Sometimes you might capture an image and later discover something in your photo you want to crop out. That was the case with this old rusty piece of mining equipment. I did not care for the vertical pole on the left side of the background and decided to crop it out. This left the subject more centred in the frame. To use the Crop feature, choose the picture from the camera roll and open it, then select Edit. At the bottom next to Cancel, is the crop tool. Click on that, and then you can drag the sides or corners anywhere you wish on the image. And if your horizon is tilted, use two fingers to rotate and straighten. Or drag on the dial right below the picture.
On previous iOS versions, if you tapped on a link or an email, it would lead you to the Safari Web Browser and the Mail client App. But now, with iOS 14, you can choose your default web browser and email client app to your liking. To select a default app, go to Settings and search for the web browser or email client you wish to choose as the default. Tap on the desired app, and you will be given an option to select the “Default Browser App” or “Email Client”. Tap on your preferred web browser or email client and confirm your action.

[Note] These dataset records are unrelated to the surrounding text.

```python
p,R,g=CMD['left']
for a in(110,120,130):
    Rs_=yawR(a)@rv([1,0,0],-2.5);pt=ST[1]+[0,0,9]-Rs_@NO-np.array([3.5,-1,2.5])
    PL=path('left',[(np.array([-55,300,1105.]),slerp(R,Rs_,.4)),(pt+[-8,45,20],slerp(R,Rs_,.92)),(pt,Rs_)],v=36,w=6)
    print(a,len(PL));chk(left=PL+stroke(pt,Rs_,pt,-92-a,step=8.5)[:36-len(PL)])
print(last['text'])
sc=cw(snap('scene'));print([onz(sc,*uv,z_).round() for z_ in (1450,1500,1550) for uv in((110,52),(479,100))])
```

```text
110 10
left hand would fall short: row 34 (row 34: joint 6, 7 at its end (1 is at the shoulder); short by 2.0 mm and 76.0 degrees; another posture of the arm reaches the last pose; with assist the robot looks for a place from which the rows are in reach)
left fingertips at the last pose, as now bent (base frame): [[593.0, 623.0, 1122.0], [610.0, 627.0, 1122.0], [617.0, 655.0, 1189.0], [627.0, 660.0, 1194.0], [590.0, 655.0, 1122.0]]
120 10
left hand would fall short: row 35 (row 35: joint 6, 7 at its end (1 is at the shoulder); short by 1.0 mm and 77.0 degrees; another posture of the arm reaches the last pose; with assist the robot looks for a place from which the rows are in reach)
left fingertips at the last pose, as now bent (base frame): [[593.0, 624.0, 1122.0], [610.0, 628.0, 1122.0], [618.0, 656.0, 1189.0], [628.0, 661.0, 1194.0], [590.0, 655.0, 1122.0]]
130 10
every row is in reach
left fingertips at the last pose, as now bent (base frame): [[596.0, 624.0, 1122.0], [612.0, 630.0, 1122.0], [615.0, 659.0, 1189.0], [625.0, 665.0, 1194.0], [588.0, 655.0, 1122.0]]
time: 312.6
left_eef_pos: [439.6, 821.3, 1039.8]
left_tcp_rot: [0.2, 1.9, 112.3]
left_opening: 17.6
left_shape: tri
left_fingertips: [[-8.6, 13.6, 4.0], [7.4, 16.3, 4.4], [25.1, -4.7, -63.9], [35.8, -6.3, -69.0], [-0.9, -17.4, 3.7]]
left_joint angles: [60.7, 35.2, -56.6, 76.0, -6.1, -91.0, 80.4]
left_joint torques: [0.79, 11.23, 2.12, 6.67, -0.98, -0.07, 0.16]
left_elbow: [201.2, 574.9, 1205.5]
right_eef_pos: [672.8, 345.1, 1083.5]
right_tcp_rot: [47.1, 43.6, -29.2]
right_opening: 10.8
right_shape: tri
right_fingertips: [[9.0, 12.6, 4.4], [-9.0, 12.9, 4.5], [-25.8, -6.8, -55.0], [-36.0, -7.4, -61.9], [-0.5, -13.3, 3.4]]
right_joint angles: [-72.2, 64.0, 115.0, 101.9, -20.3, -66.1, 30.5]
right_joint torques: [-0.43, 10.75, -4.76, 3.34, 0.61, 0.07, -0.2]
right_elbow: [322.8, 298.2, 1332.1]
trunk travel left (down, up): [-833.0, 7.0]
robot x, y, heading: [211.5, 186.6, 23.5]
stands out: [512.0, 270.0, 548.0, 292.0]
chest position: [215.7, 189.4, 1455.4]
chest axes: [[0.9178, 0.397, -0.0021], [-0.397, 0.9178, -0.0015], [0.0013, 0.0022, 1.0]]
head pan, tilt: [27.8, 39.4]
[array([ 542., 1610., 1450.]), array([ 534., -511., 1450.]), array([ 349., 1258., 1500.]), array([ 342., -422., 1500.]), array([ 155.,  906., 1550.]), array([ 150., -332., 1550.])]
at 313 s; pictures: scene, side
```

The iPad had been bestowed with the Picture-in-Picture mode since the iPad OS 9, and iPhone users were missing out on this useful feature. Now, iOS 14 finally brings this feature to iPhone devices. Currently, iOS native apps like FaceTime and some third party on-demand streaming services are enabled with this feature. When you are on a FaceTime video call, simply swipe up the screen, and your video call will continue in Picture-in-Picture mode. You can drag the mini display anywhere you want on the screen.
Apple wants you to use their own services and apps so that their users don’t wander off to other competitors, so they have bundled the Translate App with the iOS 14 (which can be removed). The Translate app is straightforward and intuitive to use for real translating needs or casual fun. The interface is very simple. On the right and left, you choose the language you want to translate from. You have the option to type or use the microphone to begin the translation. The Translate App is convenient for people who are traveling very often foreign countries.
Most iPhone users don’t know this trick, but you can easily undo deleted text on the iPhone. This can be very helpful if you are typing or editing a long paragraph and accidentally delete some text. Steps to undo deleted text are: 1. Shake to undo. Hold on to your phone tight and shake it. You will see “Undo Typing” option on your screen. 2. Landscape keyboard. Rotating your keyboard in landscape mode will show an undo button on the keyboard which can be used to recover deleted text on iPhone while typing.
This is a very less used but equally useful feature on your iPhone. Night shift is used to set warm colours for your iPhone to make it easier to use. This helps comfort your eyes at night as well as leads to better sleep. There are also automatic rules you can set up for the night shift.
With iOS 14, Apple offered an option to hide home screen pages. iOS 15 takes it a step ahead and allows users to remove home screen pages completely in the app. Long press on empty screen on the home screen and select dot menu above the Dock. First, disable the home screen page that you want to hide and tap on the ‘–‘ icon at the upper left corner to remove the home screen page.
The Back Tap on iOS 14 (iPhone 8 and above) does what it says. The Back Tap accessibility feature allows you to set functions when double or triple tapping the back of the iPhone. You can assign tasks to these and limit the screen swipes you need to perform daily, like double-tapping for taking a screenshot. To assign a double or triple back tap function, go to Settings > Accessibility > Touch > Back Tap and then assign a function for double or triple tap.
Thanks to 5G, you can perform FaceTime video calls in 1080p HD on your iPhone 13. Go to Settings > Cellular > Data Mode and select Allow More Data on 5G to FaceTime in HD over 5G. You can also do enjoy FaceTime HD calls on Wi-Fi.
The iPhone’s metering is, for the most part, automatic. Average scenes with average lighting may have correct exposure. But there may be times where the iPhone falls short. Adjusting exposure is quite easy and can make a huge difference in the photos. This full tonal range image is easy to meter and expose. Here is a scene I chose due to the high contrast of backlighting. This exposure is the iPhone’s average metering. It preserved some shadow detail and highlight detail. While that is what it is designed to do, it feels too dark. That makes it a perfect image for using the spot metering feature. Wherever you tap on the screen to set focus, you also are choosing that spot to meter exposure. I clicked on the shadows of the tree trunk. The result was an adjusted exposure for better shadow exposure. This is a good approach for selecting zones that need a change in exposure. But it won’t work for everything. In that case, you can adjust the global brightness with the exposure slider. Start by tapping on the screen where you will see the Sun symbol next to the yellow box. The sun symbol is the slider to adjust exposure so slide the symbol up or down to lighten or darken. The image below is a perfect example of adjusting global exposure. There are high contrast lighting and deep shadows in the rear. The camera exposure was off quite a bit. It compromised to maintain detail in shadows and some highlights. To get a correct exposure, I used the sun slider. I darkened the whole image until the highlights were set to proper exposure. This created a darker background, but that is okay since the subject is the flowering plant.